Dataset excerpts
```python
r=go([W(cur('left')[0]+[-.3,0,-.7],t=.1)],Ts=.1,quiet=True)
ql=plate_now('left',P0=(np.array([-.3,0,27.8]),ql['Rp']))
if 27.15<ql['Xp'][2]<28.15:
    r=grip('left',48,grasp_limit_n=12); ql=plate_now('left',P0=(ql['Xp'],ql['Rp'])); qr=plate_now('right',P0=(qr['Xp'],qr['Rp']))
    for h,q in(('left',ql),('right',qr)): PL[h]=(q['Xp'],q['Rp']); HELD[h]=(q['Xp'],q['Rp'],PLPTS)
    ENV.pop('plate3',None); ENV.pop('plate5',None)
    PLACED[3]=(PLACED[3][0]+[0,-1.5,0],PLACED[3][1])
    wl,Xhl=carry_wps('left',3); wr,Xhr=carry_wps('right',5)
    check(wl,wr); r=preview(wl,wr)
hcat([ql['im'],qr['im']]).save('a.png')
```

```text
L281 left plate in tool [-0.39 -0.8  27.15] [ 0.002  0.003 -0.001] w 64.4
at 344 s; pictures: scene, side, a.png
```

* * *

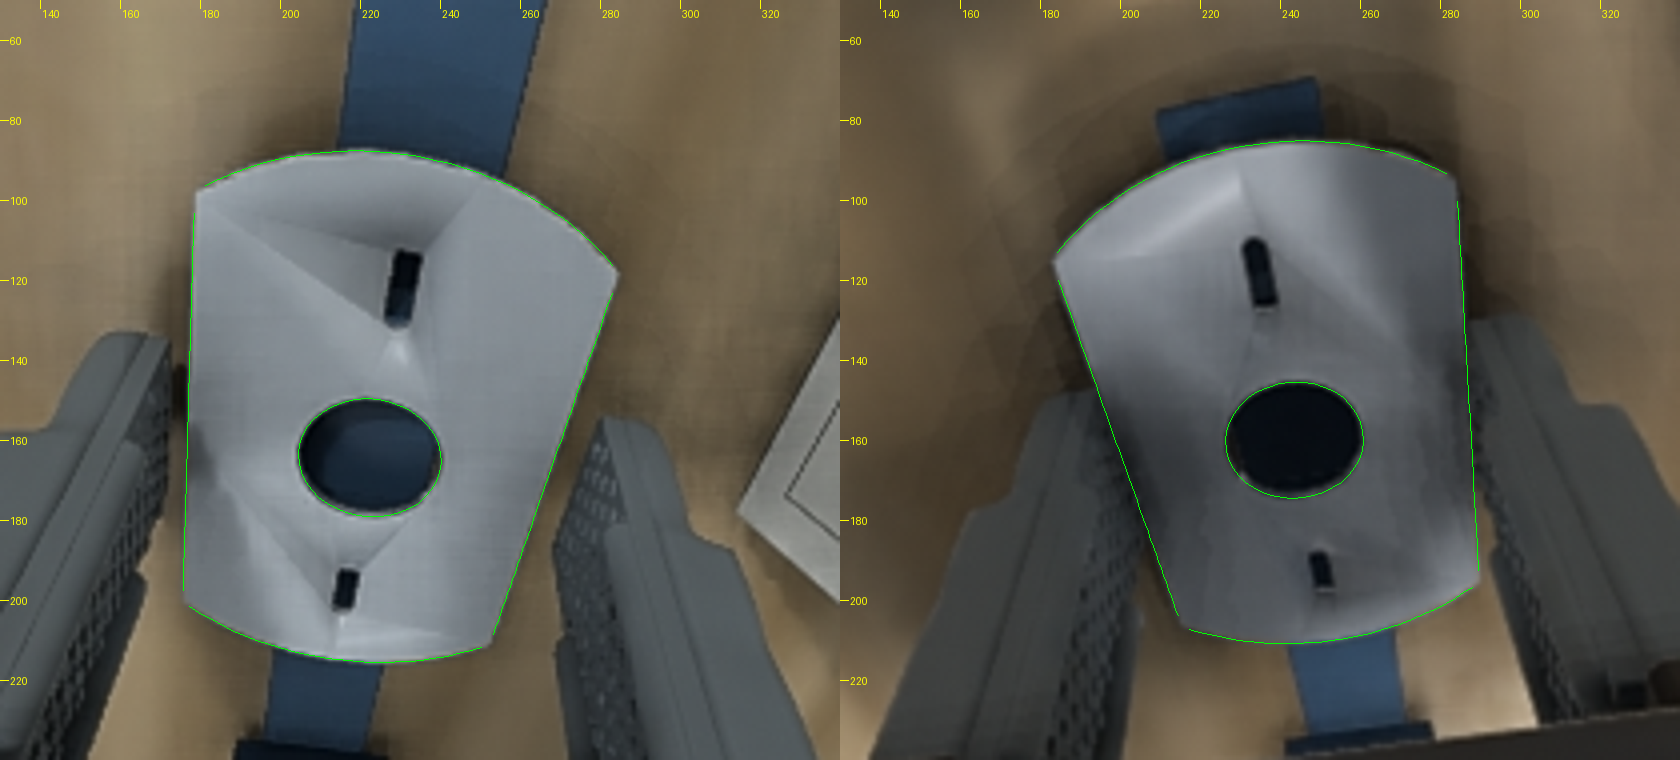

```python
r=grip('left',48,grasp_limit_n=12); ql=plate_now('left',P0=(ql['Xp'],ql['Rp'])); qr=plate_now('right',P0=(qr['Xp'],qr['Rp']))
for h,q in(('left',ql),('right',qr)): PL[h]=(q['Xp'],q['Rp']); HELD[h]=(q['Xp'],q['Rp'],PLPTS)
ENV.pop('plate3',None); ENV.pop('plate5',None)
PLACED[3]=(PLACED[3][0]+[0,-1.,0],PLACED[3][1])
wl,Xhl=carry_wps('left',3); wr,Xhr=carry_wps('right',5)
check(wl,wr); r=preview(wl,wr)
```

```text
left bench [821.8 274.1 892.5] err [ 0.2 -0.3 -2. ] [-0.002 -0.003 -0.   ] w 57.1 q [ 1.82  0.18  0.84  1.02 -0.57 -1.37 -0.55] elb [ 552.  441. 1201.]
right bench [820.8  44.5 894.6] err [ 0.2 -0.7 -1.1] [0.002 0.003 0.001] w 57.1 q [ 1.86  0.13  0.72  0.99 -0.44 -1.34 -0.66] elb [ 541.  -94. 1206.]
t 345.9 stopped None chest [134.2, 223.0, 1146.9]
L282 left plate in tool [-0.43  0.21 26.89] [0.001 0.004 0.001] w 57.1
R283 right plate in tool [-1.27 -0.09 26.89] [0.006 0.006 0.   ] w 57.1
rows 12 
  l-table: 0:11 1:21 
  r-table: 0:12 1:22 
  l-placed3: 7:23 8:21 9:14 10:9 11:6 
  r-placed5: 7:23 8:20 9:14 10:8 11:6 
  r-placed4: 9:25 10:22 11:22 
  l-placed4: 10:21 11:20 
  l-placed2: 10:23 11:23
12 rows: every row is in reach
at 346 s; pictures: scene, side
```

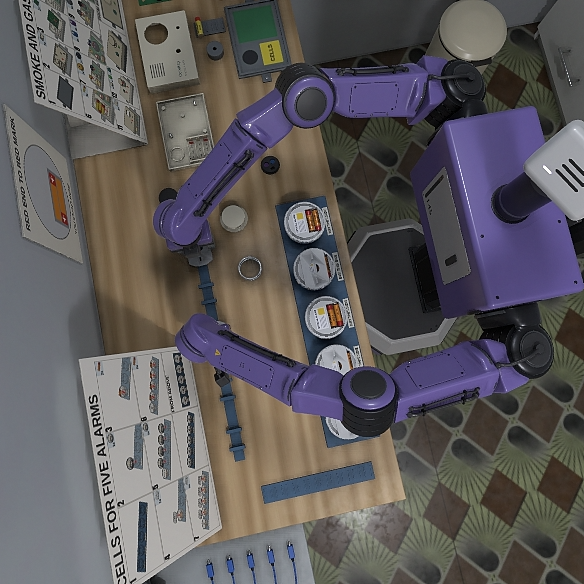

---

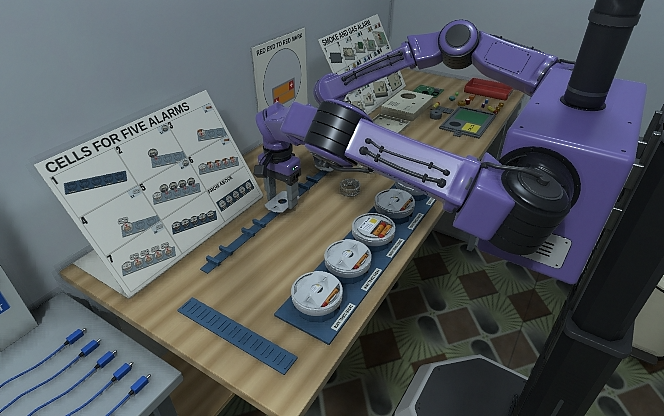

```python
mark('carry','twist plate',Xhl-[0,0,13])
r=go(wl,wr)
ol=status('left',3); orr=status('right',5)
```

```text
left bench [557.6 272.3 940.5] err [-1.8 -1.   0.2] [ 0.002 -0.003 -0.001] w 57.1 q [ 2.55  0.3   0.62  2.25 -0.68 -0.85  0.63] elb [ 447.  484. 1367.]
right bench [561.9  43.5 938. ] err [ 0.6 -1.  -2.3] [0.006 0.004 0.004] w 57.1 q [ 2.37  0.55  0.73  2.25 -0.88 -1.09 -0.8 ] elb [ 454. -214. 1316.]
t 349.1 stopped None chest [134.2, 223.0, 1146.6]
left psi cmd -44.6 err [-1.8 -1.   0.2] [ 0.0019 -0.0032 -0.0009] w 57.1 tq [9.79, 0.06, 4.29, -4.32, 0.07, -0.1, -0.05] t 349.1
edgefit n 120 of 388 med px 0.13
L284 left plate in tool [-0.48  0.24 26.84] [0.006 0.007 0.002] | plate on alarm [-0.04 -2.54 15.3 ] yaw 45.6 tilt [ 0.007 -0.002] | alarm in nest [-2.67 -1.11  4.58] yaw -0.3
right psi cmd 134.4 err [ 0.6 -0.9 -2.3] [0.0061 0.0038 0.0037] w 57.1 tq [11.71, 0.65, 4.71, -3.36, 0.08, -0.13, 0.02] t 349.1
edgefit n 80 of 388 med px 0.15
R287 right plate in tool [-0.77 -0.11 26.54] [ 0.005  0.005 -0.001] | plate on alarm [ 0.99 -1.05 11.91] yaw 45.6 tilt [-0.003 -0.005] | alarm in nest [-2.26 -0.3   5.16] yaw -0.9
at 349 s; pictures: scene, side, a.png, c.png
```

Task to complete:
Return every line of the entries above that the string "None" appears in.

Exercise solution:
    ENV.pop('plate3',None); ENV.pop('plate5',None)
ENV.pop('plate3',None); ENV.pop('plate5',None)
t 345.9 stopped None chest [134.2, 223.0, 1146.9]
t 349.1 stopped None chest [134.2, 223.0, 1146.6]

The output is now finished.